There's been a lot of ink spilled of late about recruiting in our industry. In a nutshell, it's getting harder to find talented people.

There are many reasons: older advisors are looking to retire; the crash of 2008 and the difficult markets of the past few years have kept new potential advisors out of the business; brokerage firms and banks, feeling the sting of the crash, have slashed budgets for hiring and training new advisors; and many firms have made it more difficult contractually for FAs to leave.

In response, many firms have raised the stakes for talent, increasing upfront money to 150%+ of trailing-12 (albeit with milestones that new hires must achieve to get all the money).

Granted, there is some proactive search happening in the channel, but many banks are still relying primarily on the "prayer method." That is, hoping someone good will walk in and see the value of their program.

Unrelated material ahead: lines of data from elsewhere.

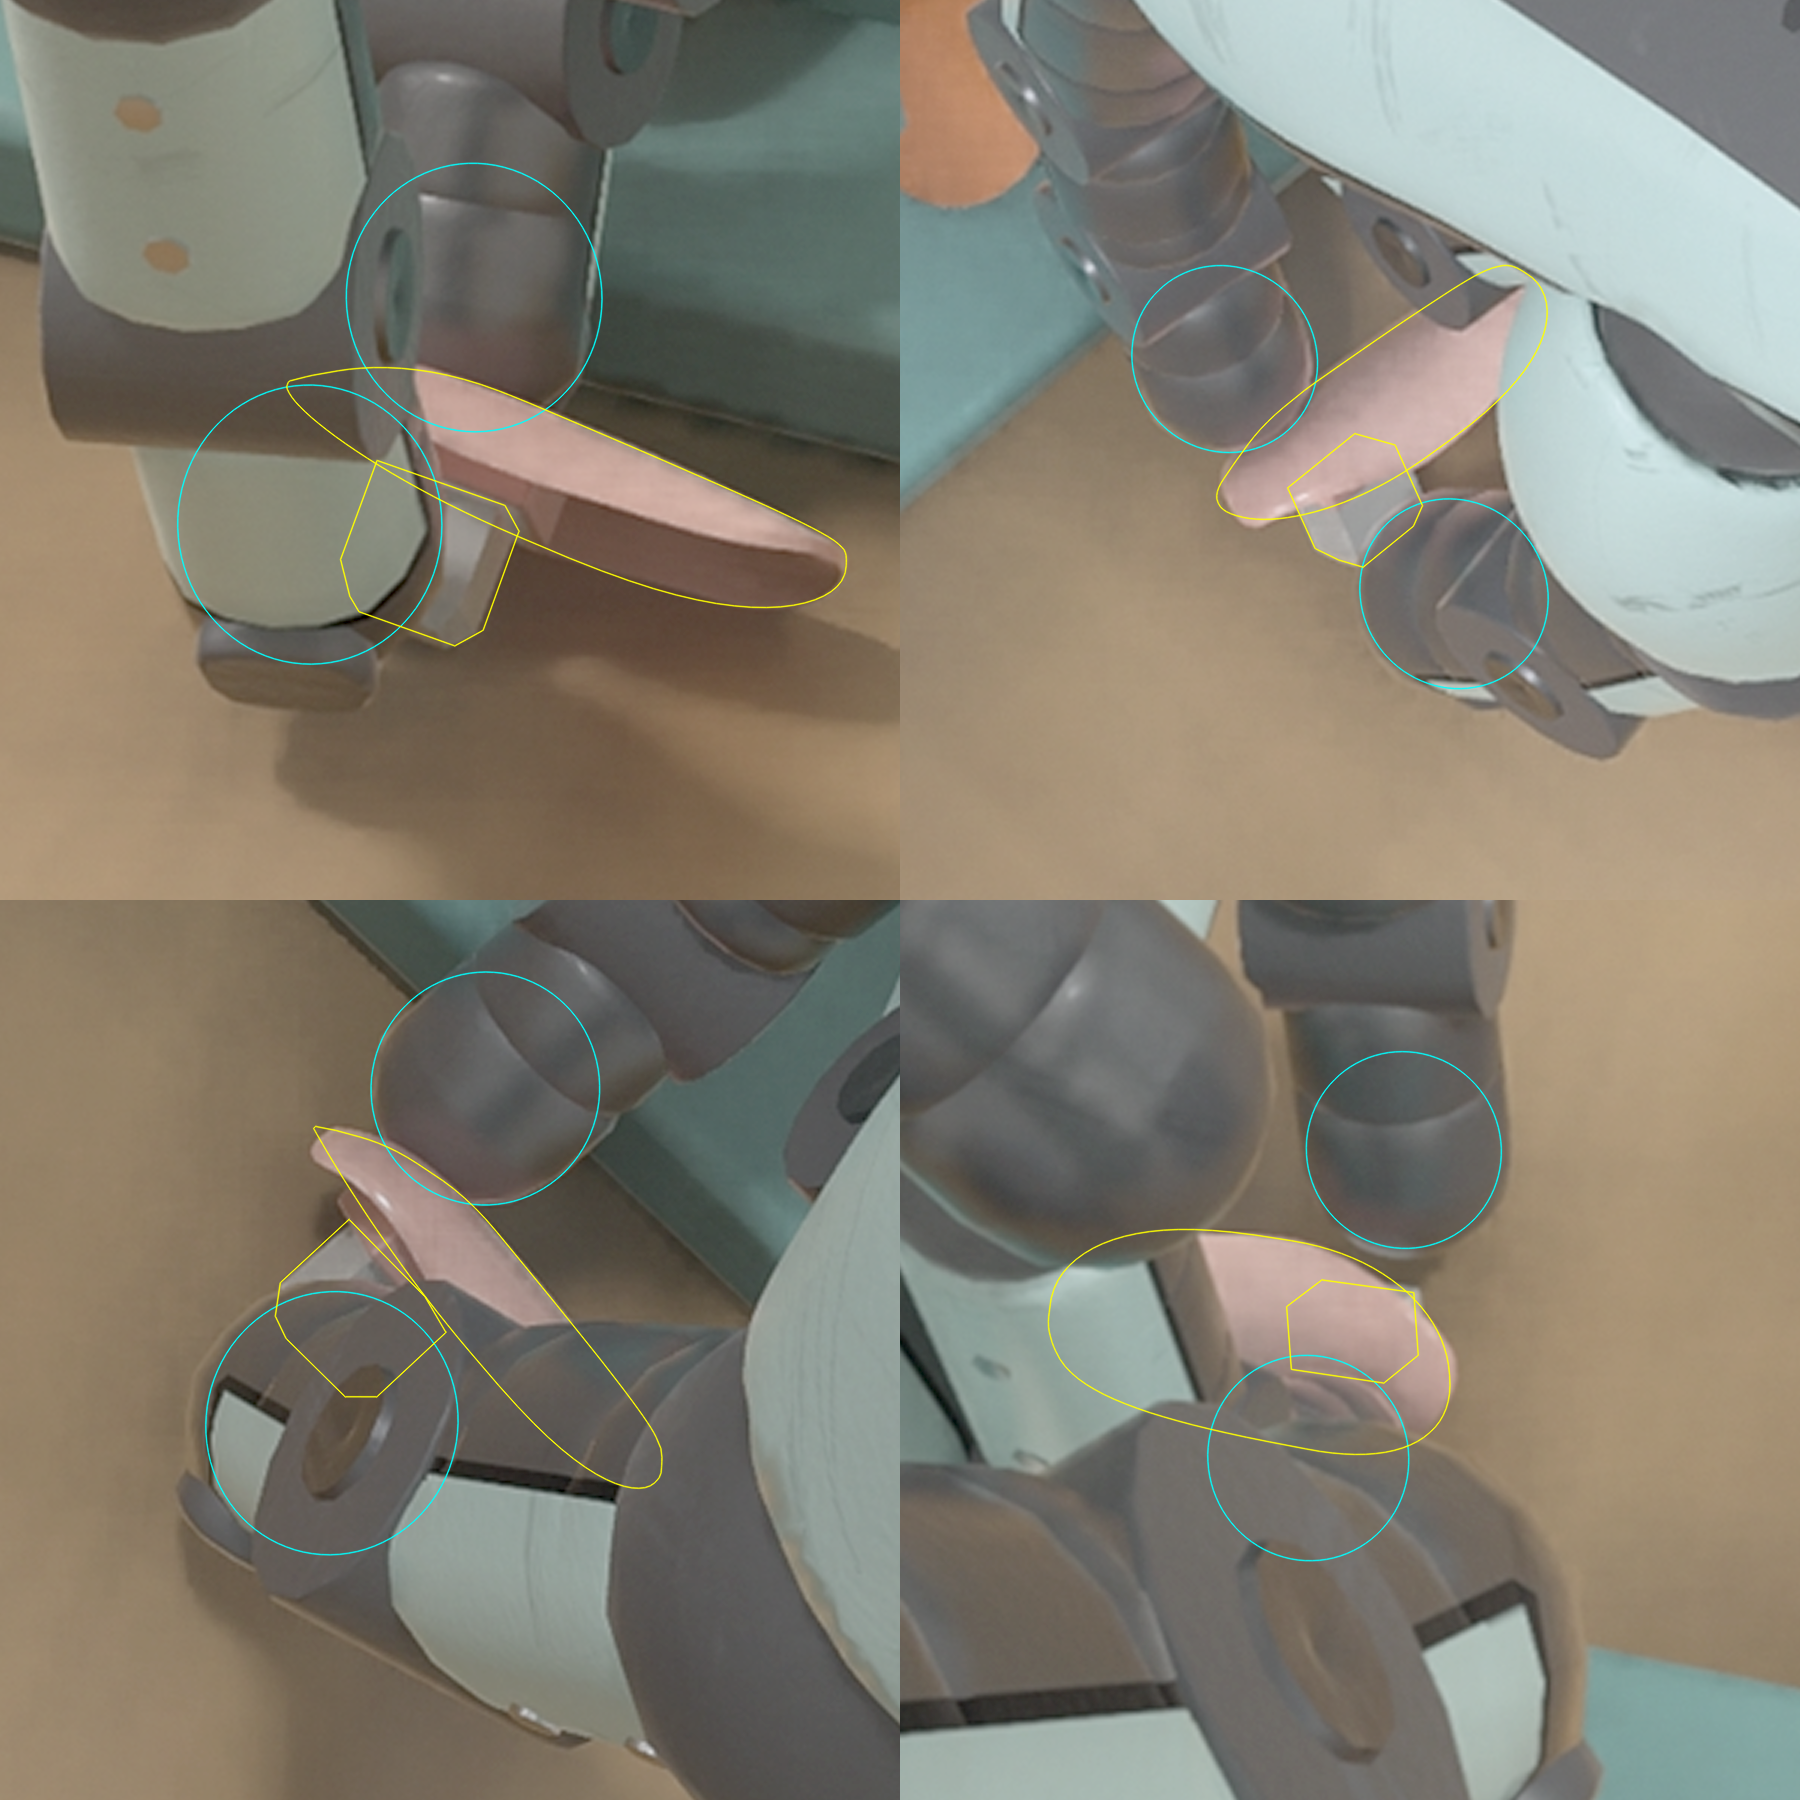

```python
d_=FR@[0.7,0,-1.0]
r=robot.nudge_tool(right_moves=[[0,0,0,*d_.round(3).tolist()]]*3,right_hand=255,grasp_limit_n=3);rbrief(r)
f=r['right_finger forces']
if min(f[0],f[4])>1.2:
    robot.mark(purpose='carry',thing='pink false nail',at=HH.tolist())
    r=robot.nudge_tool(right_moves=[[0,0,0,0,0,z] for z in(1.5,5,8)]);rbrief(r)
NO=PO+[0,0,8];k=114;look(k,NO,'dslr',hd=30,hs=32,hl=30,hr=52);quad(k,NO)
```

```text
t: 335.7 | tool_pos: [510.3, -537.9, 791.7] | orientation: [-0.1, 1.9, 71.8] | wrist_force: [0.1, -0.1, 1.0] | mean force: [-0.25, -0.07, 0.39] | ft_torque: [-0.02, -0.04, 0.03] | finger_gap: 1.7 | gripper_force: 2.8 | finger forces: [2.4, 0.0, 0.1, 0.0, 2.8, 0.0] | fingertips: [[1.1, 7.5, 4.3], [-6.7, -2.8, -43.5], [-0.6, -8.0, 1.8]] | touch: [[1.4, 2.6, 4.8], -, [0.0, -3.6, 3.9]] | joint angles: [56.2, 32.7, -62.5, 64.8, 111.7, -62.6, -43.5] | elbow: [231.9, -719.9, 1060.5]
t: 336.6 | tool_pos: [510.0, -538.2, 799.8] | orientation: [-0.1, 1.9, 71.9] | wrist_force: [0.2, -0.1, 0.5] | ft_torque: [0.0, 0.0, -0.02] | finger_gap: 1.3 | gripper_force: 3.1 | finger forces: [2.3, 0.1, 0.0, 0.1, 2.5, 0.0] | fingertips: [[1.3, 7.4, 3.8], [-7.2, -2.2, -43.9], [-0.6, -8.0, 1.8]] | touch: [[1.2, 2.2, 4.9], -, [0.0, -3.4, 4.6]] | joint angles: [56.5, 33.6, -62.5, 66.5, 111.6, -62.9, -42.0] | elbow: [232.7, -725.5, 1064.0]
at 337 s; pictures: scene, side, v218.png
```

What's especially puzzling is that banks are ignoring a potential advantage they have when it comes time to staff up: the ability to develop and promote from the platform.

Whether using a structured development program, or just recognizing talent and drive, promoting from this "farm system" could be a major plus.

However, just having a pool to draw from isn't enough. And that's where the real problem lies. Banks both big and small have not invested nearly enough in developing a comprehensive plan including drawing from their own talented professionals.

It takes both time and money to identify potential, train, educate, develop and ultimately retain the next generation of FAs. While some banks have invested in their future people, most have chosen the short-term fix and like so many others are chasing fewer and fewer prospects.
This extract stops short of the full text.